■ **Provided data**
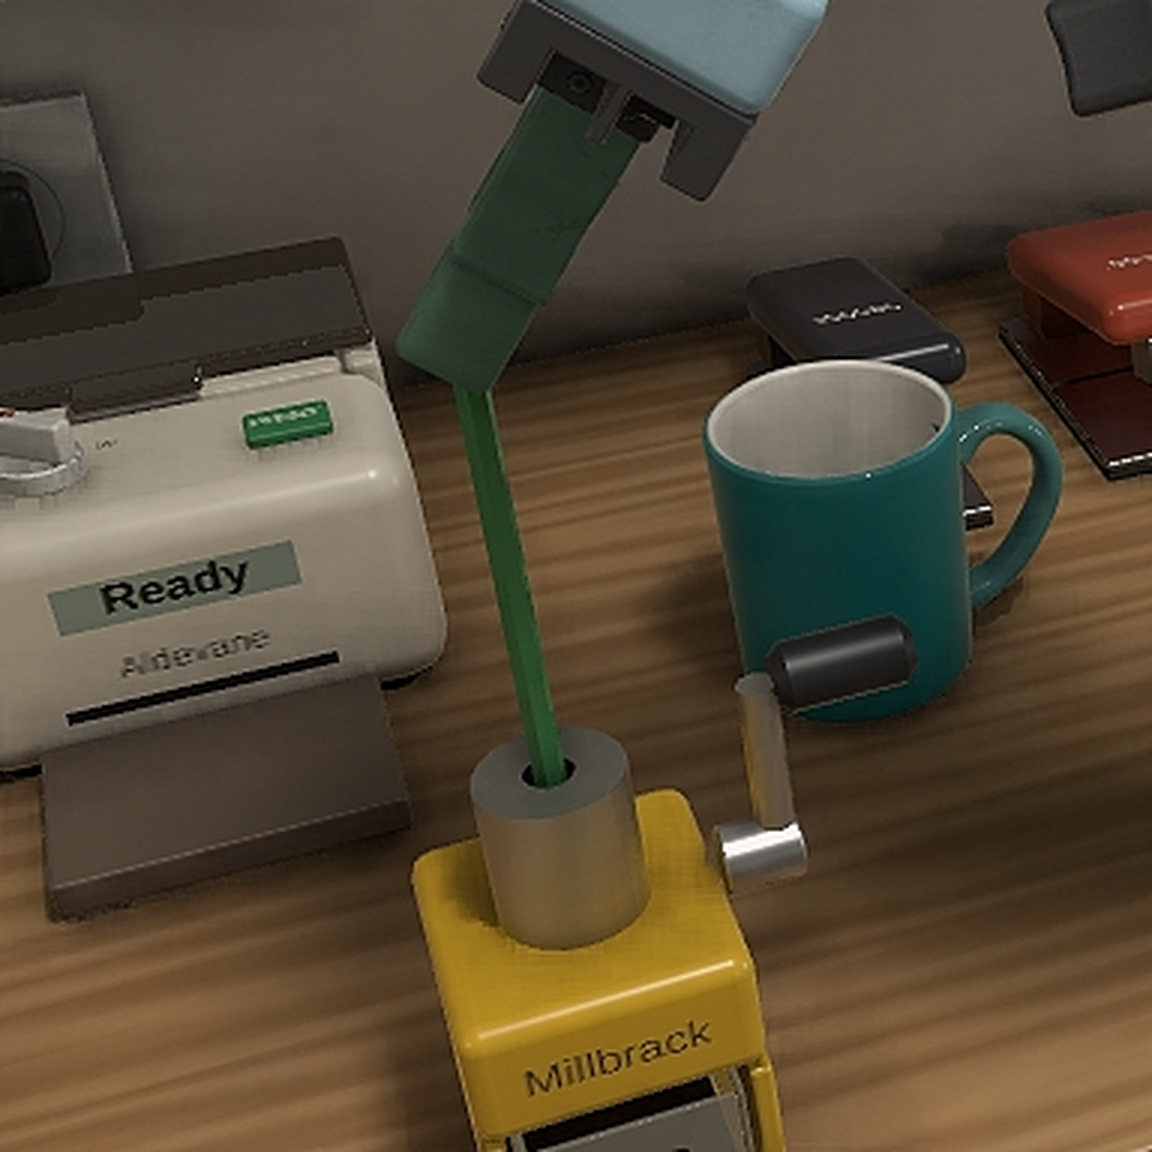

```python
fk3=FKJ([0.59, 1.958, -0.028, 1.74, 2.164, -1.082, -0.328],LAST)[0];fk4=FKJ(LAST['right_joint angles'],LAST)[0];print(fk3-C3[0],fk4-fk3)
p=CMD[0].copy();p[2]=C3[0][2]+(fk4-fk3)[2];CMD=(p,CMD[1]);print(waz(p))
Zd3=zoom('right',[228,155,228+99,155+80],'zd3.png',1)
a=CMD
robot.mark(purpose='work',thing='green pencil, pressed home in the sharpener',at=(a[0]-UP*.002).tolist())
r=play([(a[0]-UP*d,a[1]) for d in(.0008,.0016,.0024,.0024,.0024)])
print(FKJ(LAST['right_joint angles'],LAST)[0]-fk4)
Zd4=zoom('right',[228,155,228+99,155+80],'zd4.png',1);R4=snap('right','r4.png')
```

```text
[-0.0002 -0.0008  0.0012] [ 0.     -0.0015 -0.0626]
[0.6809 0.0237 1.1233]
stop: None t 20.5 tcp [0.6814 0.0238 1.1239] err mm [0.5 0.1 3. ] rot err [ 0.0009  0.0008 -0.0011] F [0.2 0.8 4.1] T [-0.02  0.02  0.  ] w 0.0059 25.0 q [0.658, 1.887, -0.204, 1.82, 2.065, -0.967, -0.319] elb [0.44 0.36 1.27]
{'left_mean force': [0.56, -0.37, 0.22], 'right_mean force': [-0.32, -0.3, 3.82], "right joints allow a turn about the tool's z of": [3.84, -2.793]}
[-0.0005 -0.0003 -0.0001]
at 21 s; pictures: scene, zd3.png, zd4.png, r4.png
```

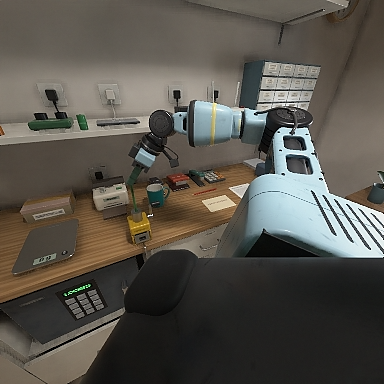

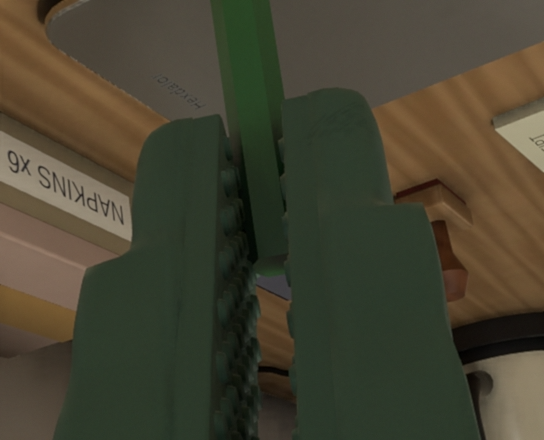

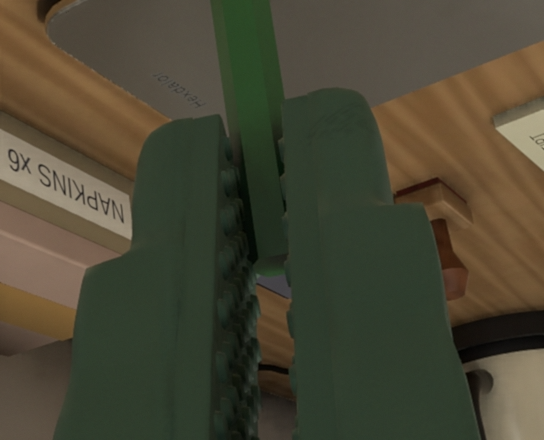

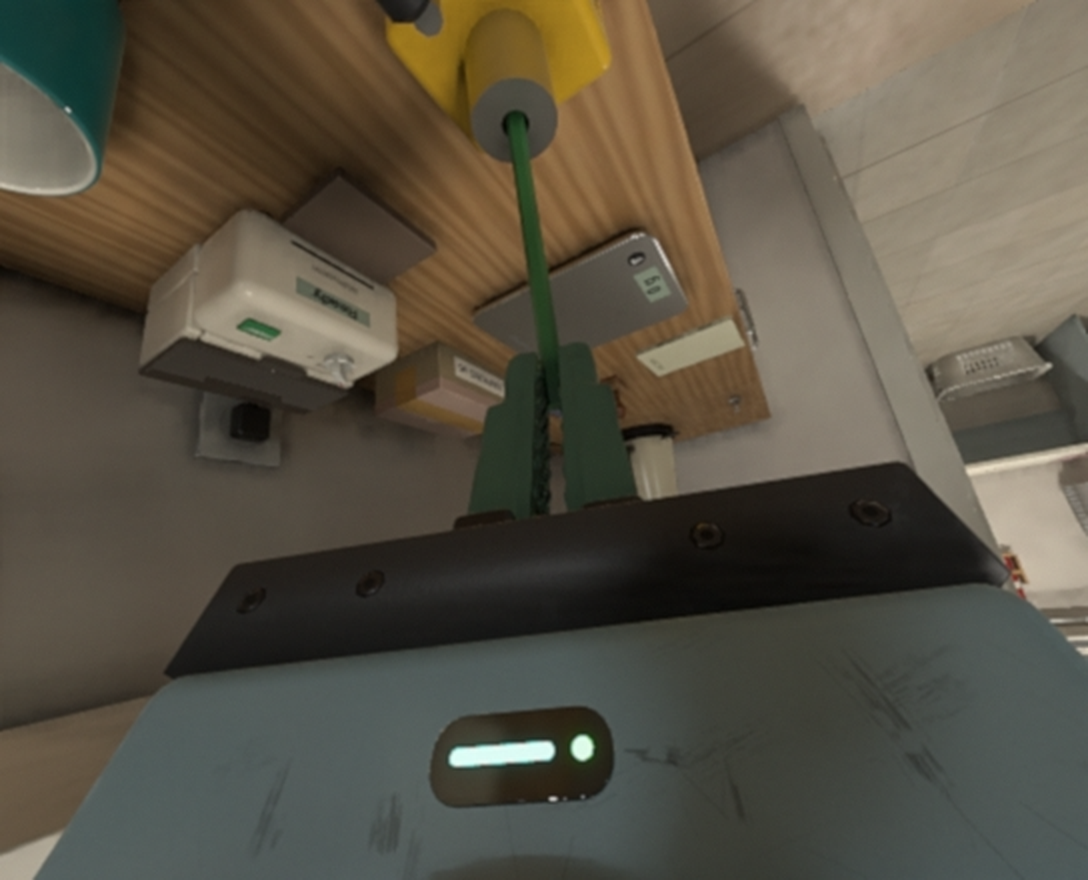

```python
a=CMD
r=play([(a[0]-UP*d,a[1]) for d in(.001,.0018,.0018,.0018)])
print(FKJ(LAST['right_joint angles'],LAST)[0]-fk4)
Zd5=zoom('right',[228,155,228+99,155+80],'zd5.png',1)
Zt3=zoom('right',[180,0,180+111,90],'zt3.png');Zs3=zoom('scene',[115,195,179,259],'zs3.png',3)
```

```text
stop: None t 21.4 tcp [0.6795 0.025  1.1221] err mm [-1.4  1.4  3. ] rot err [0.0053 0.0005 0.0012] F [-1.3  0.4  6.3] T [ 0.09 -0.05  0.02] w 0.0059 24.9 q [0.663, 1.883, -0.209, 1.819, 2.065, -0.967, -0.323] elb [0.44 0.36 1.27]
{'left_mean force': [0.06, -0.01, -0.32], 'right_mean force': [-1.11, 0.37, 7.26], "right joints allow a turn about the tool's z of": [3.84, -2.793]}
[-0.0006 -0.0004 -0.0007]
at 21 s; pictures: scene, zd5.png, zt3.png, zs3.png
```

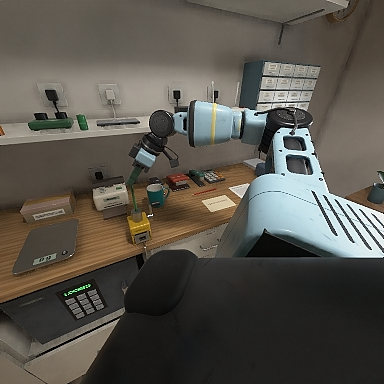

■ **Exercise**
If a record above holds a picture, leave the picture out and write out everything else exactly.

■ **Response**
```python
fk3=FKJ([0.59, 1.958, -0.028, 1.74, 2.164, -1.082, -0.328],LAST)[0];fk4=FKJ(LAST['right_joint angles'],LAST)[0];print(fk3-C3[0],fk4-fk3)
p=CMD[0].copy();p[2]=C3[0][2]+(fk4-fk3)[2];CMD=(p,CMD[1]);print(waz(p))
Zd3=zoom('right',[228,155,228+99,155+80],'zd3.png',1)
a=CMD
robot.mark(purpose='work',thing='green pencil, pressed home in the sharpener',at=(a[0]-UP*.002).tolist())
r=play([(a[0]-UP*d,a[1]) for d in(.0008,.0016,.0024,.0024,.0024)])
print(FKJ(LAST['right_joint angles'],LAST)[0]-fk4)
Zd4=zoom('right',[228,155,228+99,155+80],'zd4.png',1);R4=snap('right','r4.png')
```

```text
[-0.0002 -0.0008  0.0012] [ 0.     -0.0015 -0.0626]
[0.6809 0.0237 1.1233]
stop: None t 20.5 tcp [0.6814 0.0238 1.1239] err mm [0.5 0.1 3. ] rot err [ 0.0009  0.0008 -0.0011] F [0.2 0.8 4.1] T [-0.02  0.02  0.  ] w 0.0059 25.0 q [0.658, 1.887, -0.204, 1.82, 2.065, -0.967, -0.319] elb [0.44 0.36 1.27]
{'left_mean force': [0.56, -0.37, 0.22], 'right_mean force': [-0.32, -0.3, 3.82], "right joints allow a turn about the tool's z of": [3.84, -2.793]}
[-0.0005 -0.0003 -0.0001]
at 21 s; pictures: scene, zd3.png, zd4.png, r4.png
```





```python
a=CMD
r=play([(a[0]-UP*d,a[1]) for d in(.001,.0018,.0018,.0018)])
print(FKJ(LAST['right_joint angles'],LAST)[0]-fk4)
Zd5=zoom('right',[228,155,228+99,155+80],'zd5.png',1)
Zt3=zoom('right',[180,0,180+111,90],'zt3.png');Zs3=zoom('scene',[115,195,179,259],'zs3.png',3)
```

```text
stop: None t 21.4 tcp [0.6795 0.025  1.1221] err mm [-1.4  1.4  3. ] rot err [0.0053 0.0005 0.0012] F [-1.3  0.4  6.3] T [ 0.09 -0.05  0.02] w 0.0059 24.9 q [0.663, 1.883, -0.209, 1.819, 2.065, -0.967, -0.323] elb [0.44 0.36 1.27]
{'left_mean force': [0.06, -0.01, -0.32], 'right_mean force': [-1.11, 0.37, 7.26], "right joints allow a turn about the tool's z of": [3.84, -2.793]}
[-0.0006 -0.0004 -0.0007]
at 21 s; pictures: scene, zd5.png, zt3.png, zs3.png
```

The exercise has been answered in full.